= Susan Kelly Power =

American author and activist (1925–2022)

Susan Kelly Power (1925–2022) was an indigenous American Yanktonai Dakota activist and founding member of the American Indian Center of Chicago, Illinois.

Not to be confused with her daughter, Mona Susan Power, an American author.

== Early life ==
Susan Louise Kelly Power was born on January 22, 1925, in Fort Yates, North Dakota, on the Standing Rock Sioux Reservation.

Power was enrolled in an Indian Boarding School and later briefly sent to a Catholic boarding school within South Dakota and was then sent back to North Dakota to Bismarck Indian School. While in these schools, Susan faced physical and mental abuse from school staff. Due to unforeseen circumstances, in 1942 she arrived in Chicago to work where she eventually stayed due to financial constraints.

Susan was part of a large family, with seven siblings and parents Josephine and Colvin Kelly. Susan had close bonds with her sisters and a warm family life. Her Mother was one of her role models.

== Career ==
Power worked in a factory and edited legal publications for the University of Chicago Law School. She held positions at the Museum of Science and Industry, the Salvation Army, and the US Census Bureau. Power was active with Native groups such as the Indian Council Fire and the National Congress of American Indians, becoming was the organization's youngest member at the time of its creation in 1944.

She launched the American Indian Center of Chicago in 1953. On February 20, 2016, Power spoke at a community event at the center.

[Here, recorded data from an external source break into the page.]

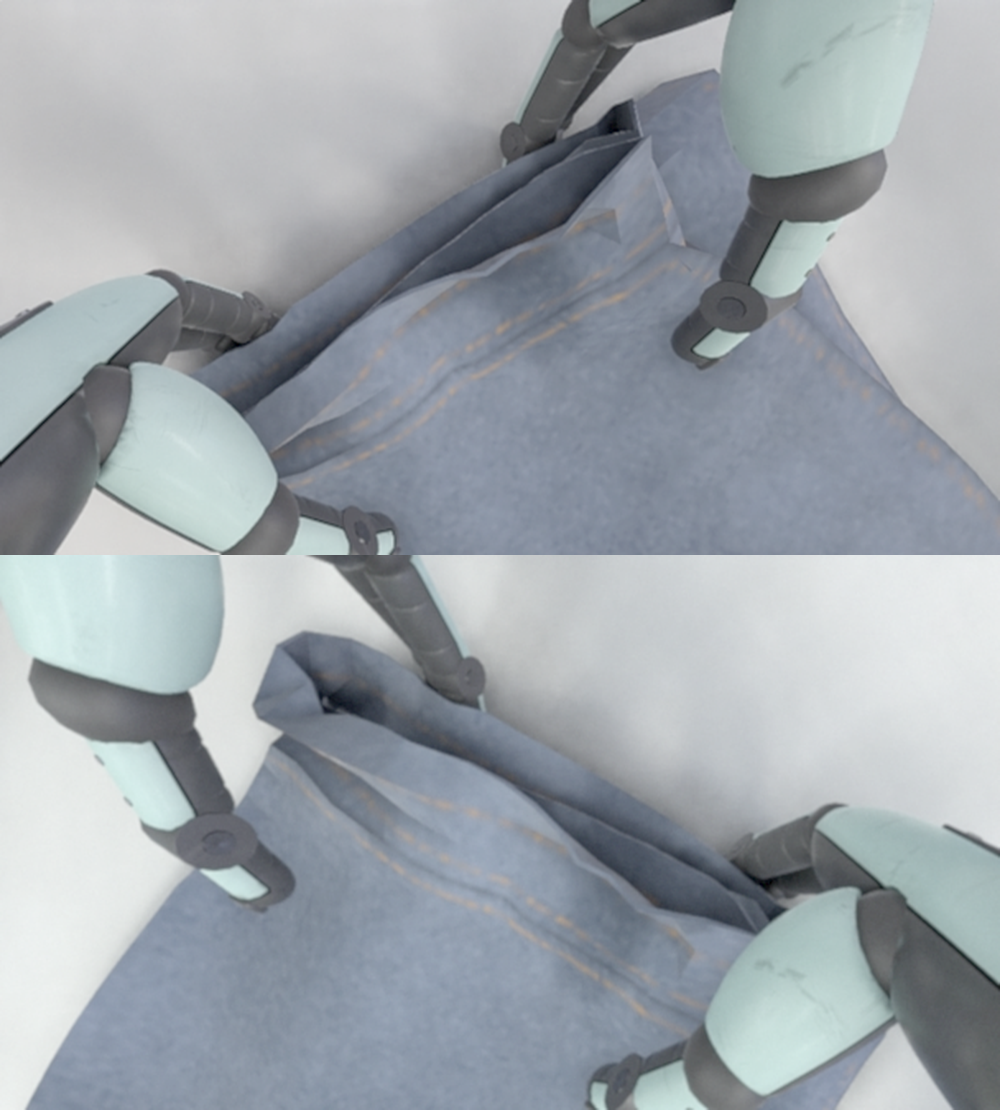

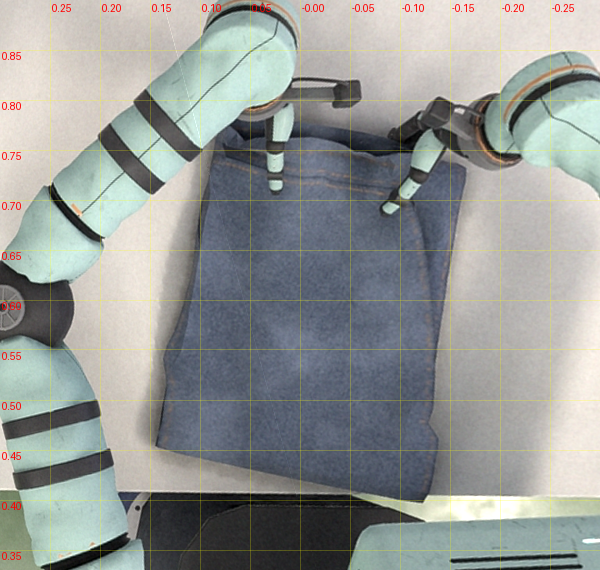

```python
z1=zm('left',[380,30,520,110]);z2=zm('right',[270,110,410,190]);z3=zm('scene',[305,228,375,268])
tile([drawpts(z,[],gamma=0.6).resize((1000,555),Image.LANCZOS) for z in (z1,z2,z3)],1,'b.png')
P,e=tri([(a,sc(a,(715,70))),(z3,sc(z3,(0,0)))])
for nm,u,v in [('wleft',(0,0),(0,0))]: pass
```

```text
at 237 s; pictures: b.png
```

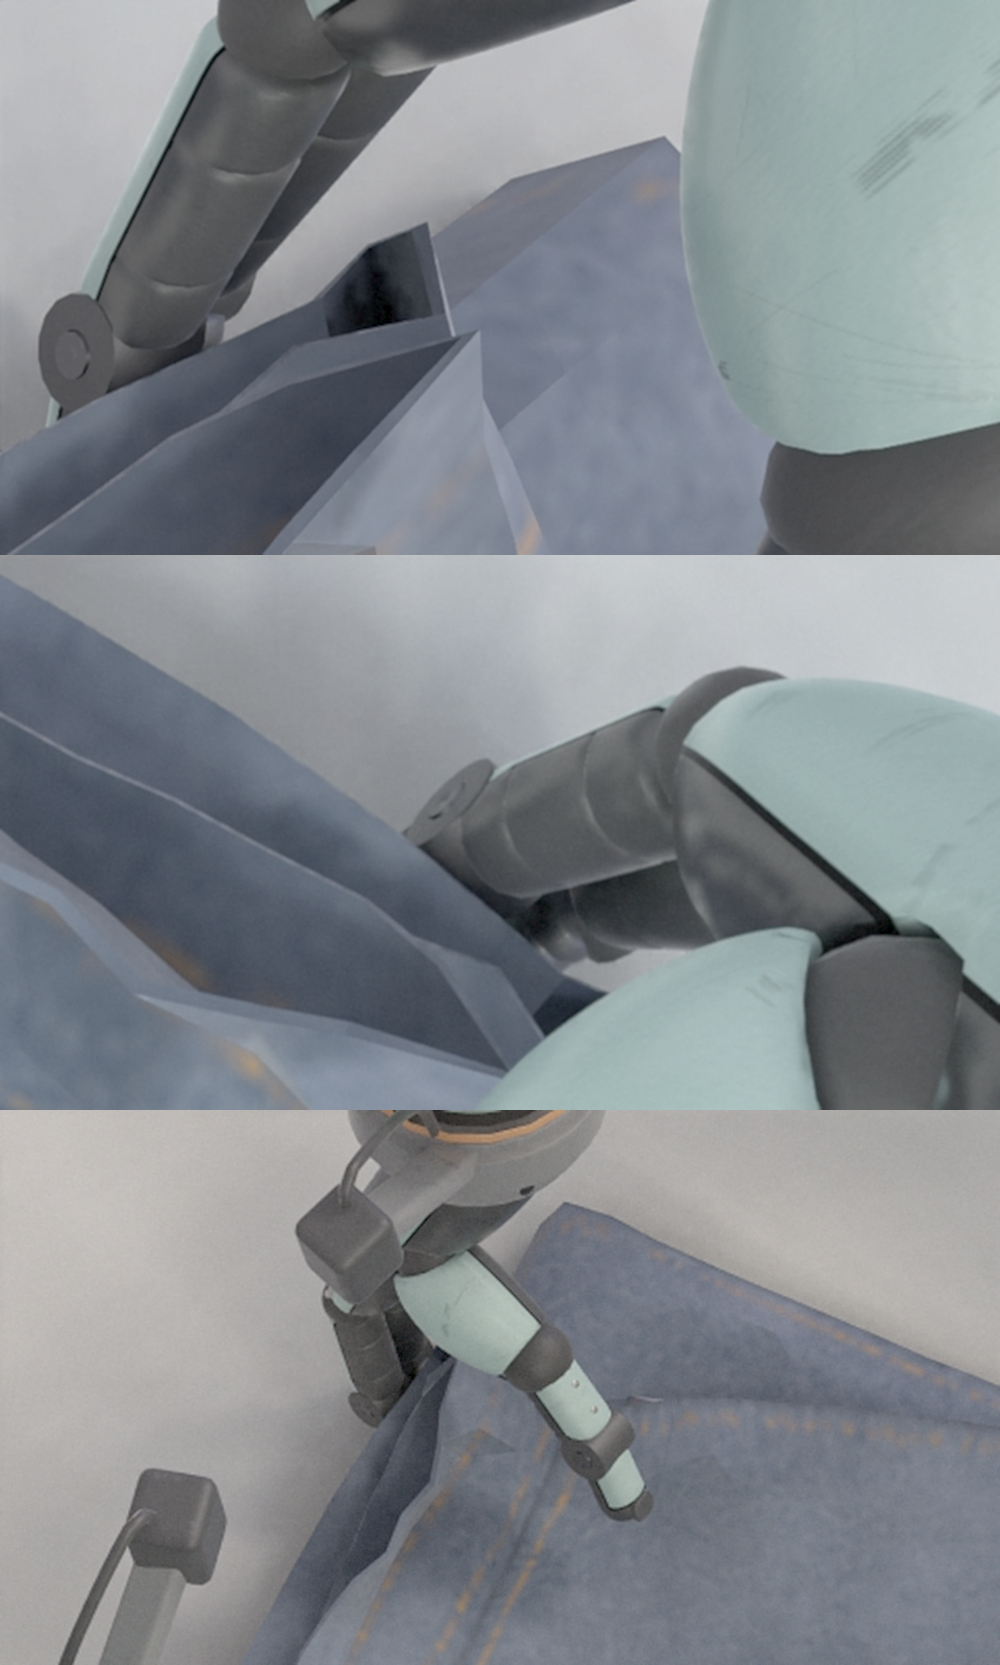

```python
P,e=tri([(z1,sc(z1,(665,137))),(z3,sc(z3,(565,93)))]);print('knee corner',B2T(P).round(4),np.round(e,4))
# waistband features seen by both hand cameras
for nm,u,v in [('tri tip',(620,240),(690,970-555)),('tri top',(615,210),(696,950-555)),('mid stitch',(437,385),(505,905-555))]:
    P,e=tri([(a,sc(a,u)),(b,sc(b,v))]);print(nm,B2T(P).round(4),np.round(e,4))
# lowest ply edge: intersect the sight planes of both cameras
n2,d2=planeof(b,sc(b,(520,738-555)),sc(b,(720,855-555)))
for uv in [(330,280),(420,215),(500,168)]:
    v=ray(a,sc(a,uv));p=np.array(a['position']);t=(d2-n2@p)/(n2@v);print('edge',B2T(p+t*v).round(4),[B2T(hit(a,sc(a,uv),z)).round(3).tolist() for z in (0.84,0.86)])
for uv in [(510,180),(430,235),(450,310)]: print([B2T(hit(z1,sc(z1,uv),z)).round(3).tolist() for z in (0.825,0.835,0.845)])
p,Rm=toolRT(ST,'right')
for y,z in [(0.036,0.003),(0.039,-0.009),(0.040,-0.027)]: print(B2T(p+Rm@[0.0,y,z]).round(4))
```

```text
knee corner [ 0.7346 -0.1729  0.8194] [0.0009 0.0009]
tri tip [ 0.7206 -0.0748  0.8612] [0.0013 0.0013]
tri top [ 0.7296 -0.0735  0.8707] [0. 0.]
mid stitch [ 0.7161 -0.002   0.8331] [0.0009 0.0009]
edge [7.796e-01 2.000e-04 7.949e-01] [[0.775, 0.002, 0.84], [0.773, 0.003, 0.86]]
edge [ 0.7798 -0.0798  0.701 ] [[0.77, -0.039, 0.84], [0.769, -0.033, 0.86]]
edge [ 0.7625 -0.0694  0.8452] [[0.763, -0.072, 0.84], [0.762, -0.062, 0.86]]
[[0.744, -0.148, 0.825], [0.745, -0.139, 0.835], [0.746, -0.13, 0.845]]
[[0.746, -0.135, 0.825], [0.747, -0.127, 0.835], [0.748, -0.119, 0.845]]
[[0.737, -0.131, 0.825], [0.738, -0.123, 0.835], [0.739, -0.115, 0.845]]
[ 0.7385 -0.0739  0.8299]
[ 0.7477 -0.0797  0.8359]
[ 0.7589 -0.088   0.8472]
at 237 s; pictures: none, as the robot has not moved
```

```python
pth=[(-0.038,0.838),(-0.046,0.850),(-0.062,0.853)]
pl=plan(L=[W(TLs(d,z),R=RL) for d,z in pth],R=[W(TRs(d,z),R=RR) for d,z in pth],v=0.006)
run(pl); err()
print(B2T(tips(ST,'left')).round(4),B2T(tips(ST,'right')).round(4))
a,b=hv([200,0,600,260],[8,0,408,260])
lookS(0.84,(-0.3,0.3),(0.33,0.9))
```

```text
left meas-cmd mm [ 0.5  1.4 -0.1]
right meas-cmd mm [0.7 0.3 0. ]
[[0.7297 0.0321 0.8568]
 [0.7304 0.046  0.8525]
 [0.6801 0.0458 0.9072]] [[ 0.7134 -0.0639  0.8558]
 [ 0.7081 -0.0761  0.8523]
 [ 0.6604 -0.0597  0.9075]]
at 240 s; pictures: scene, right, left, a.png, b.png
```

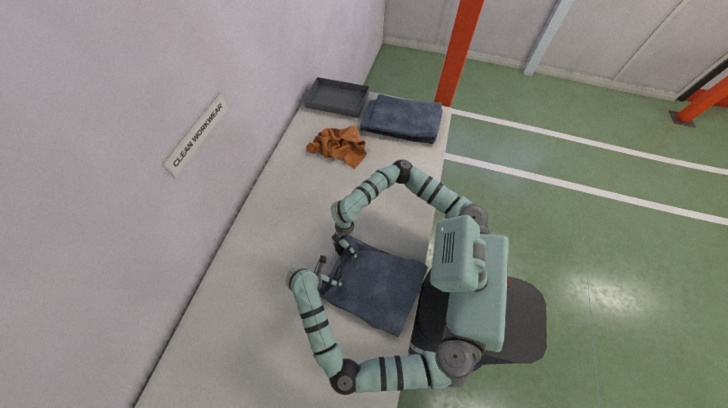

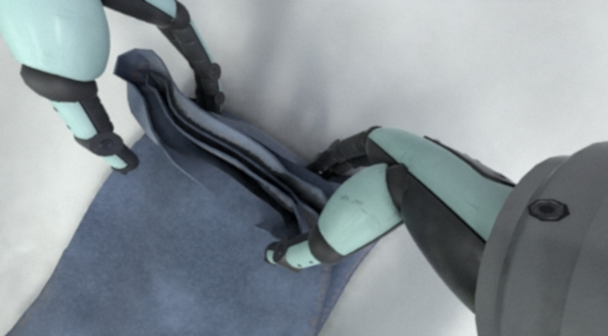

== American Indian Center ==
In a basement, Ms. Power and others helped establish what evolved into the American Indian Center of Chicago (AIC) in 1953. This center is the country's oldest urban American Indian center. This center was a place where individuals were assisted in connecting to housing and employment opportunities. It offers Native American people social services, youth and elder programs, cultural education, and gathering opportunities. The center is located at 3401 West Ainslie Street. AIC was established to assist Native families in dealing with the transition from life on the reservation to urban life as a result of this influx of reservation Indians.

=== History ===
American Indians have historically received assistance from AIC. American Indians from all over were relocated to metropolitan Chicago in the 1950s as a result of federal programs including the Indian Relocation Program.

=== Mission ===
AIC's mission is to foster relationships of understanding and communication between Indians and non-Indians residing in metro Chicago, as well as among Indian people of all Tribes. They additionally aim to aid their economic progress, support their cultural, artistic, and extracurricular endeavors, and perpetuate Indian cultural values.

== Family ==
She is survived by her daughter Mona Susan Power, stepson Douglas Power, and his wife Jeanann Glassford Power, stepdaughter Marjorie Mbilinyi, and grandchildren Douglas Drew and Alessandra Power, Nnali, Anina, and Lyungai Mbilinyi. Power was preceded in death by her husband Carleton G. Power, who died in 1973.